Gece, bir derinlik, bir sınırsızlık, bir sonsuzluk denemesi. Ya kapkaranlık kabrin provası ya sonsuz bir günün öncesi sabredilmesi gereken bir sınav. Yorgun olana deliksiz bir uyku, susuz olana devasa bir cennet, dertli olana bitmek bilmeyen bir zaman dilimi. Bazı zaman ne kadar zor ilerliyor dakikalar, kıpırdamıyor sanki saatin kadranları, birbirinin takip etmiyor akrep ile yelkovan. Hele bir de geceye sarktı mı zaman, ıstırap öyle bir oluyor ki deme gitsin. O mutluluk anlarında fırıl fırıl art arda koşturan bu ikili, gecenin karanlığında adeta hastalıklı bir kaplumbağa oluyor. Derdi katmerliyor, yineliyor. İnsanın aklına gelmeyen dertlerini dahi düşündürüyor. Farazi sorulara verilen farazi cevaplara mahkum ediyor zihni. Böyle anlarda fecir nasıl da aranıyor, kabul edilmesi en çok istenen bir dua oluyor. Gün dönüyor…
Gece, kaldırımların, tüm günün yorgunluğunu atarcasına sakinliği ve simsiyah hali, başıboş köpeklerin rahatlığı ve sessizliği, yokuşların daha bir çekilmez olması, yolların bir türlü bitmemesi, lüzumsuz adamların lüzumsuz naraları, evini kaybetmiş kızların sakız sesleri, evini arayan çocukların kağıt toplamak için sürüdükleri arabalarının gıcırtısı. Ama öte yandan gece, dipsiz bir gök, içerisinde kaybolunası yıldızlar, mırıldanan bir sevda şarkısı, hatırlanan çizgiler, ay ışığında daha bir esrarengiz olan Kız Kulesi ve sert dalga sesleri. Gece, adımlanarak da adımlanmayarak da bitmeyecek yollar, sürekli olarak bir ağacın dallarına konan çiğ taneleri, sert bir rüzgar, soluk bir sokak lambası, ışıksız pencereler…

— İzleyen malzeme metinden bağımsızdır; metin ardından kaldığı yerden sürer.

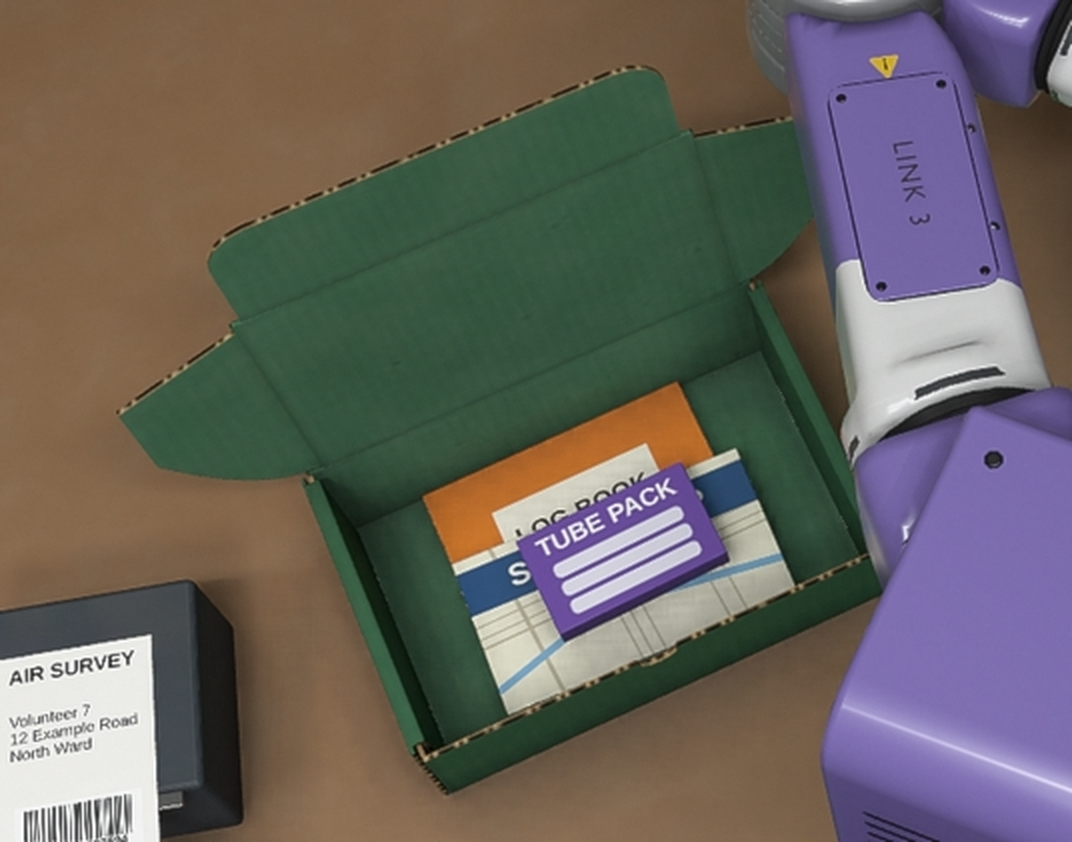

Bazı şeyler, kendisine nereden bakıldığı ile anlam kazanıyor. Siyah-beyaz bir resmin gecesiyle rengarenk olanın bir farkı yok. Tek ortak noktaları birden fazla renkten tek renge koşturmak. Aslolan siyah/karanlık mıdır, yoksa gündüz/aydınlık mı, burası da muğlak. Çünkü kainatın dengesi bakımından mutlak bir eşitlik var bu zaman dilimlerinin arasında. Ama anlam yüklemek bazı olgulara, onları tanımlamak ve tanımlarken alışkanlıklardan yola çıkmak ünsiyetin sorgulanamaz devamlılığını intâç ediyor sanki. Bu bağlamda gecenin anlamlı kılınması ve farklı açılardan çeşitli fikirler muvacehesinde tartışılması önemli. Ama gecenin dinlenme yeri olduğu aşikar, bu durumda gündüz de yorulma yeri oluyor. Acaba kendisi için yorulduğumuz şey doğru mu?
Gece, insanın zeminini farklılaştıran farklı bir zaman dilimi. Sanki gece müşfik bir anne, sanki sımsıkı sarınılacak bir battaniye. İnsanın algısını zorlayan bir sükunet, gökyüzüne bakıldıkça derinleşen bir ahenk. Kalp atışlarının ritmini, güneşini arayan kelebeğin kanat çırpışının sesini duymanın imkanı. Gece, tam bir masumiyet ve eşitlik. Zengin-fakir, amir-memur, hoca-talebe herkes eşit uykuda. Hırlı da hırsız da, zalim de mazlum da aynı dinginlikte uyuyabiliyor ortamını bulduğunda. Zulmü tabiat haline getirmiş bir insan ne kadar da masum olabiliyor uyurken; adeta zulmetmeyi bıraktığı için yüzüne bir bebek masumiyeti iniyor. O zulmederken çatılan kaşlar, sürekli gergin mimikler gidiyor, zulmetmemenin huzuru yansıyor yüze. Çünkü masumluk hali tabiî, zâlimlik hali arızî.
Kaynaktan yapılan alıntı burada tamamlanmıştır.